Светлый фон

Газеты сообщили о том, что встреча прошла в «теплой и товарищеской» обстановке, но впервые не упомянули о том, где она состоялась[1566].

1 сентября в первой половине дня Андропов провел заседание Политбюро, оказавшееся в его жизни последним. По свидетельству В. И. Воротникова: «Генсек выглядел очень усталым, малоподвижным. В тот же день улетел в Крым, в отпуск. Больше он на работе не появлялся»[1567].

«Генсек выглядел очень усталым, малоподвижным. В тот же день улетел в Крым, в отпуск. Больше он на работе не появлялся»

Ранним утром в тот же день был сбит южнокорейский самолет «Боинг-747». На Политбюро этот вопрос не обсуждался, хотя Андропов об этом уже знал. Улетая в Крым, он еще не предвидел, какая агрессивная компания будет развернута против Советского Союза.

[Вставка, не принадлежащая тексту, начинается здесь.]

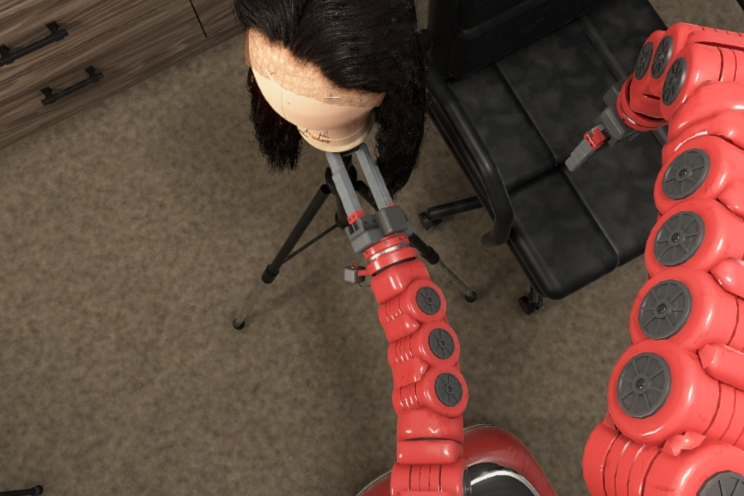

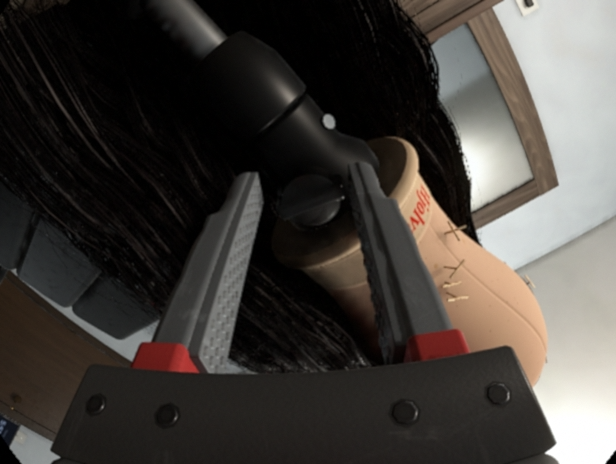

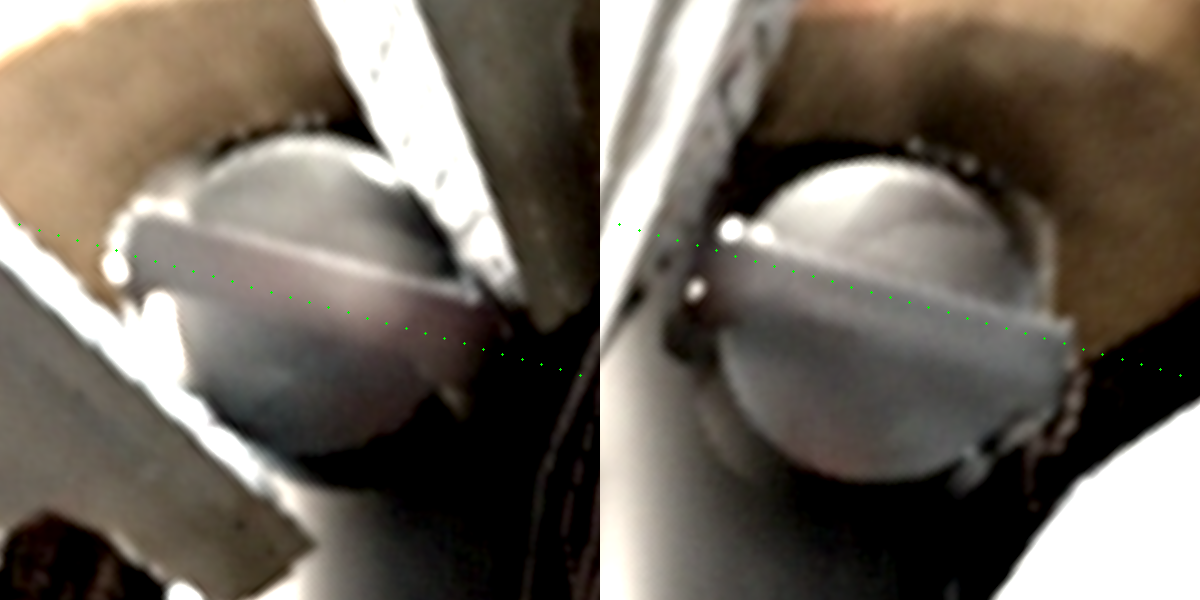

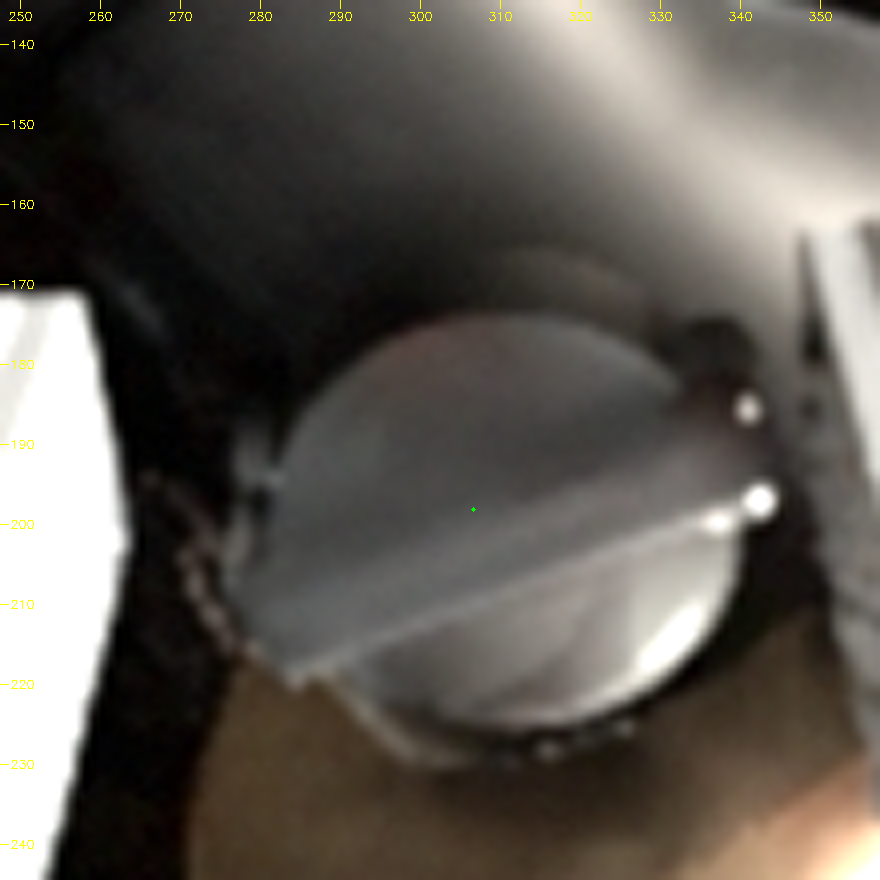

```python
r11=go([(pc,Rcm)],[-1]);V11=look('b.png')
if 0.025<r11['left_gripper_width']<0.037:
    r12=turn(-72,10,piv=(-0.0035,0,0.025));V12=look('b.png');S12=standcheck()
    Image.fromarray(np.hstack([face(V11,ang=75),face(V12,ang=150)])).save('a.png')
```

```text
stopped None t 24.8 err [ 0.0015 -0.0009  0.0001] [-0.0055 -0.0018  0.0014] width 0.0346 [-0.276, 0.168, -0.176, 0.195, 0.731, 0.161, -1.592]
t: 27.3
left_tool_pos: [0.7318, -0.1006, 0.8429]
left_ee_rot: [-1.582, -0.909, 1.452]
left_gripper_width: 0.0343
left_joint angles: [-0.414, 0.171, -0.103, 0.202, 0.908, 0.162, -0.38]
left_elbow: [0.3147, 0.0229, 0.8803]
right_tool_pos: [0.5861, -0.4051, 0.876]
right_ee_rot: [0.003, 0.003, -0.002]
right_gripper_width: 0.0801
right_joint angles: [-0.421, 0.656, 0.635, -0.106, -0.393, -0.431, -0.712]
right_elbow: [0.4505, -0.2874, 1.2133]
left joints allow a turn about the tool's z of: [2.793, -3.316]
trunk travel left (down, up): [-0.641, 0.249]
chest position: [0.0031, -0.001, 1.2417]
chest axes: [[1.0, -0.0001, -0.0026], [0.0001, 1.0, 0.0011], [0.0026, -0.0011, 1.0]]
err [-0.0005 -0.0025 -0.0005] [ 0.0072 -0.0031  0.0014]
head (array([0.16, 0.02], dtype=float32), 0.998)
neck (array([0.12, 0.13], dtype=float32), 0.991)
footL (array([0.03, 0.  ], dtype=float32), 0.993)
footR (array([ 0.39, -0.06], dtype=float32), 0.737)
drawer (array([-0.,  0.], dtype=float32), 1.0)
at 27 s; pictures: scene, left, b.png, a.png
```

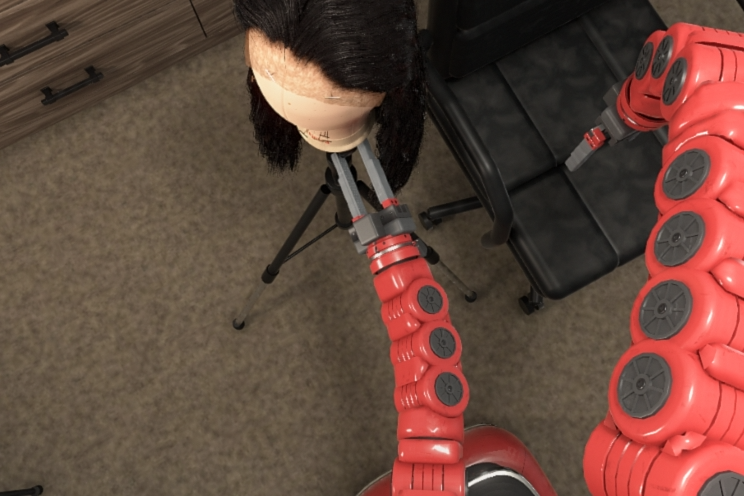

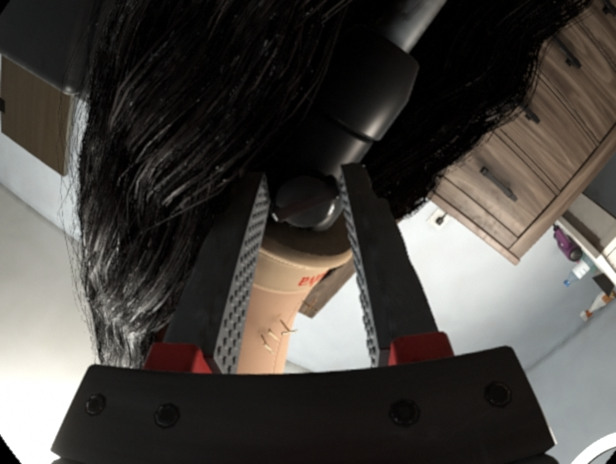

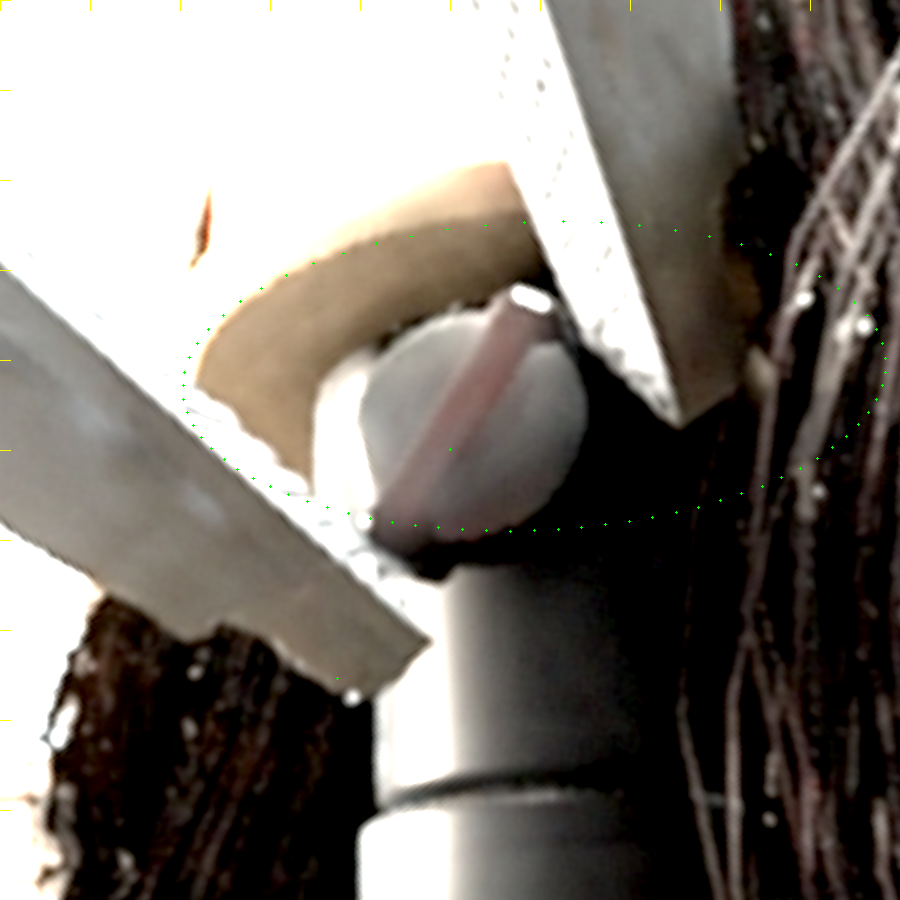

Через несколько дней отдыха состояние здоровья Андропова улучшилось, и он мог теперь ходить самостоятельно. Но вскоре его самочувствие снова ухудшилось. Е. И. Чазов вспоминает: «Почувствовав себя хорошо Андропов забыл о наших предостережениях и решил, чтобы разрядить как ему казалось больничную обстановку дачи, съездить погулять в лес… Уставший Андропов решил посидеть на гранитной скамейке в тени деревьев. Как он сам сказал позднее, он почувствовал озноб, прочувствовал, как промерз и попросил, чтобы ему дали теплую верхнюю одежду. На второй день развилась флегмона… Учитывая, что может усилиться интоксикация организма, в Москве, куда мы возвратились, срочно было проведено иссечение гангренозных участков пораженных мышц. Операция прошла успешно, но силы организма были настолько подорваны, что послеоперационная рана не заживала… Нам все труднее и труднее было бороться с интоксикацией. Андропов начал понимать, что ему не выйти из этого состояния»[1568].

В конце сентября он был вынужден лечь в больницу под постоянное и непрерывное наблюдение врачей. Андропов не смог присутствовать даже на торжественном собрании в Кремле 6 ноября, посвященном 66-летию Октябрьской революции. Не было его и на трибуне мавзолея 7 ноября. Не в состоянии он был присутствовать и на Пленуме 26–27 декабря. Доклад, с которым он должен был выступить, участникам Пленума был зачитан от его имени. Над содержанием доклада работал и сам Андропов, хотя его физическое самочувствие было уже критическим.

Лигачев, посетивший Генсека именно в период подготовки декабрьского Пленума, вспоминал, что когда он пришел в больницу и вошел в палату, то вначале даже растерялся, так как не узнал в тяжело больном и сильно изменившемся пациенте своего шефа. «Я… несколько минут просто не мог прийти в себя, пораженный тем, как резко изменилась внешность Андропова. Поистине, на его лицо уже легла печать близкой кончины… Я вглядывался в его лицо и по-прежнему не узнавал того Андропова, которого привык видеть в работе. Внешне это был другой человек, и у меня щемило сердце от жалости к нему. Я понимал, его силы на исходе»[1569]. Растерянность Лигачева понять можно, так как среди работников государственных и партийных органов весьма настойчиво распространялись слухи, что Андропов поправляется и скоро появится в Кремле в своем рабочем кабинете.